Carney’s looming ban on the sale of new gasoline and diesel vehicles also has a huge price tag.
Canada’s vehicle transition could cost up to $300 billion by 2040 to expand the electrical grid, according to a report for Natural Resources Canada.
If Carney is serious about boosting the economy and governing for all Canadians, getting the government out of the way of natural resource projects and scrapping the expensive plan to stop people from buying new gas and diesel vehicles is a good first step.
The West has been firmly asking for Ottawa to mind its own business for years.
Cancelling the industrial carbon tax is another way for Carney to show that he’s serious about growing the economy and governing for all Canadians.
On the same day Carney scrapped the consumer carbon tax, the Saskatchewan government dropped its industrial carbon tax down to zero.
“By eliminating industrial carbon costs which are often passed directly on to consumers – the province is acting to protect affordability and economic competitiveness,” said the Saskatchewan government’s news release.
Alberta’s industrial carbon tax is now frozen.
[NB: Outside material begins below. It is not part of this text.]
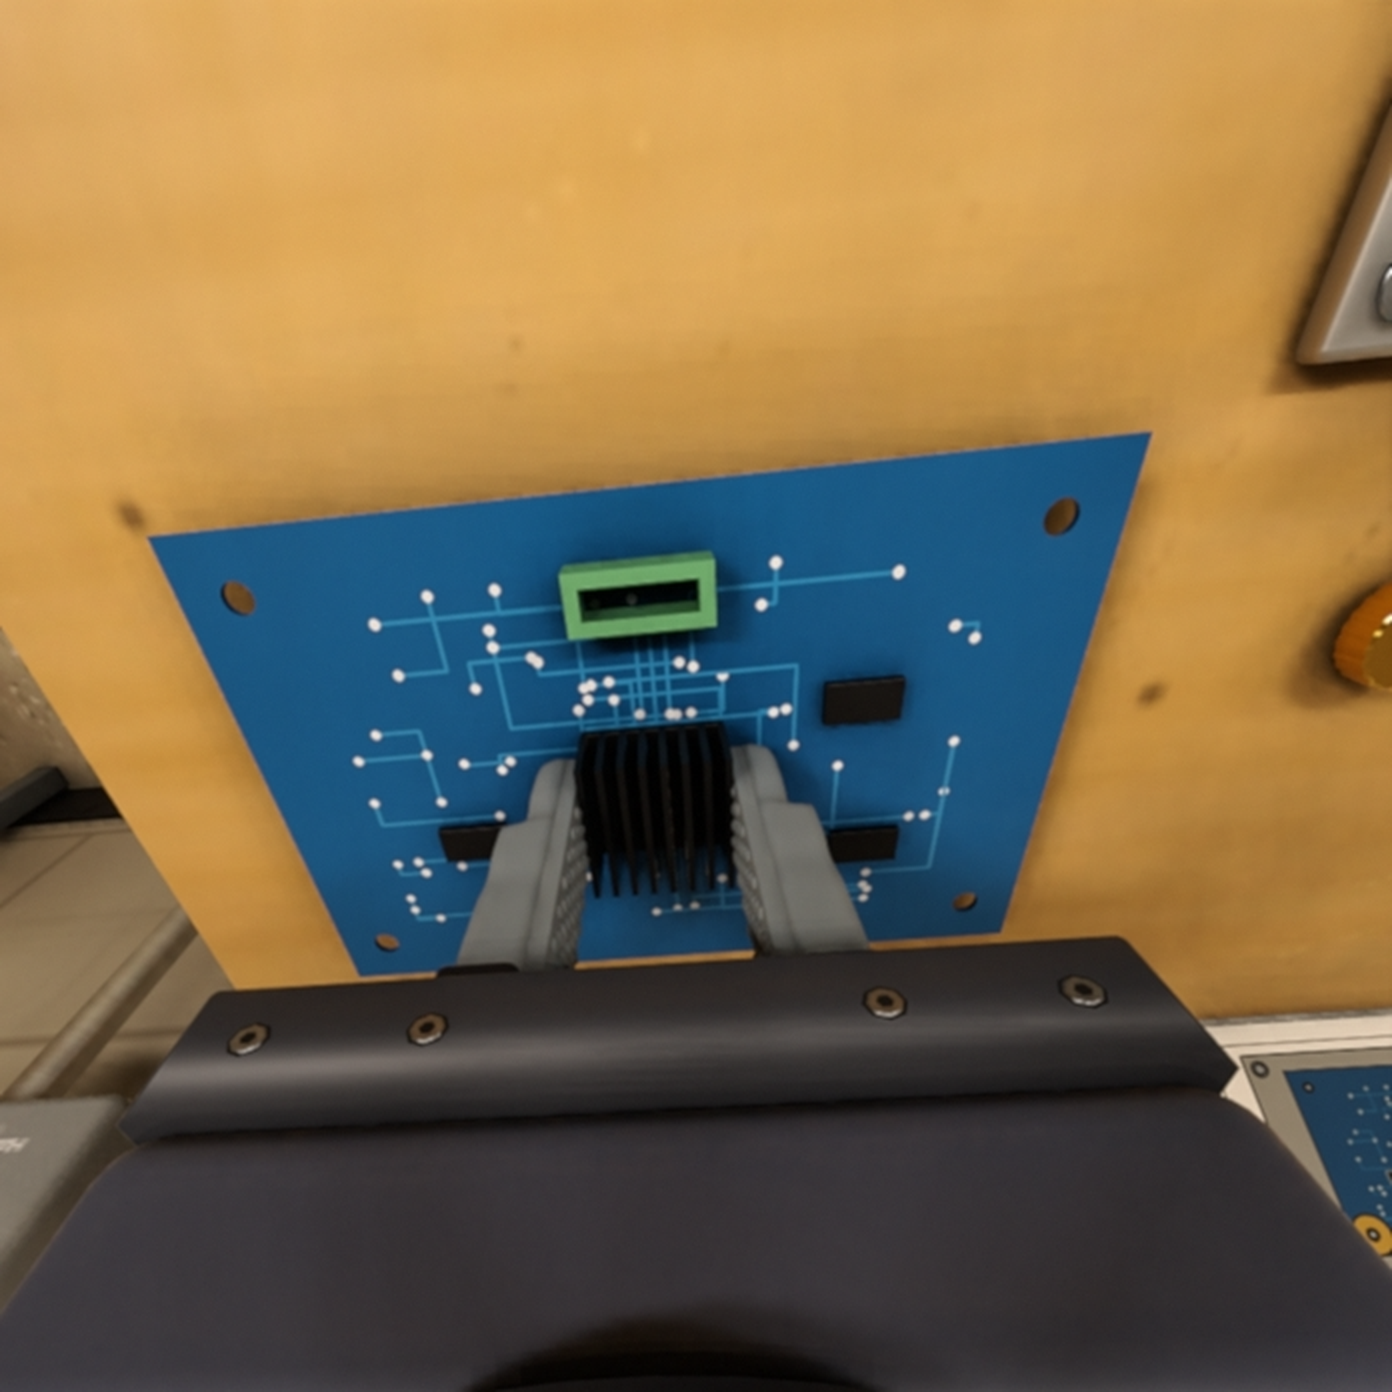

Increasing the tax above its current rate would make Alberta “exceptionally uncompetitive,” according to Alberta Environment Minister Rebecca Schulz.
Business groups in both provinces lauded each premier, saying it would make their industries more competitive and help bring down costs.
When Ottawa forces businesses like fuel refineries or fertilizer plants to pay the carbon tax, they pass on those costs on to taxpayers when they heat their homes, fill up their cars and buy groceries.
If companies are forced to cut production or leave the country because of the industrial carbon tax and policies like the energy cap, it’s regular Albertans and Saskatchewanians who are hurt the most through job losses.
If Carney intends to govern for all Canadians he needs to listen to Smith and Moe and scrap these policies that are set to cost taxpayers billions and slash tens of thousands of jobs.
Kris Sims is Alberta Director and Gage Haubrich is Prairie Director for the Canadian Taxpayers Federation.